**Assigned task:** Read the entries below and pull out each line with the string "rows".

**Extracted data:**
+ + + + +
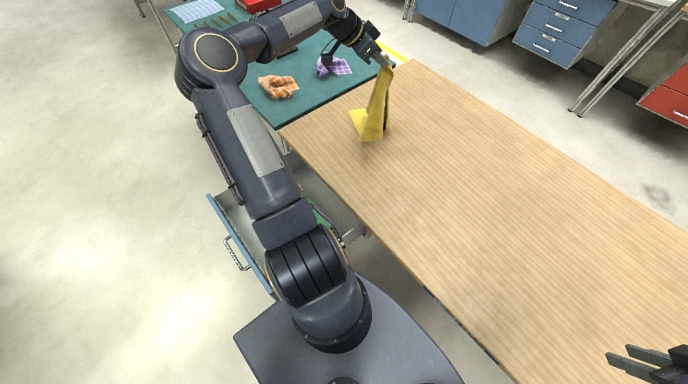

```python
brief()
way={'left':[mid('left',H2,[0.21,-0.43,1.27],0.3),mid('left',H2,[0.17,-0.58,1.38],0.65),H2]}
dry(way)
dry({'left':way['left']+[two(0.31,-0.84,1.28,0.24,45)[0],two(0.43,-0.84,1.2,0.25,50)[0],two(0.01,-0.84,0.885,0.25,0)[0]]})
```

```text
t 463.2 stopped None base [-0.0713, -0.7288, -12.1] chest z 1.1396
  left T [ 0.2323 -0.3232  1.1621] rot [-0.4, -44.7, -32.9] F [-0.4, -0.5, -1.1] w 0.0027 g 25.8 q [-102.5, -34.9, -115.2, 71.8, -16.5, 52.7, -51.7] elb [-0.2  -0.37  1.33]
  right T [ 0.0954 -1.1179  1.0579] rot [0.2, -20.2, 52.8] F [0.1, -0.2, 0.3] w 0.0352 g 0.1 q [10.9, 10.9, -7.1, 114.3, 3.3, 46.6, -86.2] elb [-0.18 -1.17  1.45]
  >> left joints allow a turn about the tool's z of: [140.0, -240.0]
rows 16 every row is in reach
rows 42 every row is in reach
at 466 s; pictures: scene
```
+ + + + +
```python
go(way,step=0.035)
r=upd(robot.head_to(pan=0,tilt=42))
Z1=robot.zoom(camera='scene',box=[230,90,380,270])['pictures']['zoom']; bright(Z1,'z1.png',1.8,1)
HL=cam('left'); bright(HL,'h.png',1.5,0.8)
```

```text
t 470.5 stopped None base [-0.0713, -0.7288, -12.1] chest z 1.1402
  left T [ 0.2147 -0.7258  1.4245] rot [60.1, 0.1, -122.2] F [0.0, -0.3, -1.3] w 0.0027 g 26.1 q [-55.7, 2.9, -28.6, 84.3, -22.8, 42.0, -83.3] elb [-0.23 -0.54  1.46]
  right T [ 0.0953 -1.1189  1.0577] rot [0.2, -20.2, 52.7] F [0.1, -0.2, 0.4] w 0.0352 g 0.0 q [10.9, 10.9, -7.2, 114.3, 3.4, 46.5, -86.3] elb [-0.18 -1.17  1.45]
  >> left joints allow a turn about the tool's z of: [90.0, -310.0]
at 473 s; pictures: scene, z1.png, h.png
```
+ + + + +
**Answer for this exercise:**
rows 16 every row is in reach
rows 42 every row is in reach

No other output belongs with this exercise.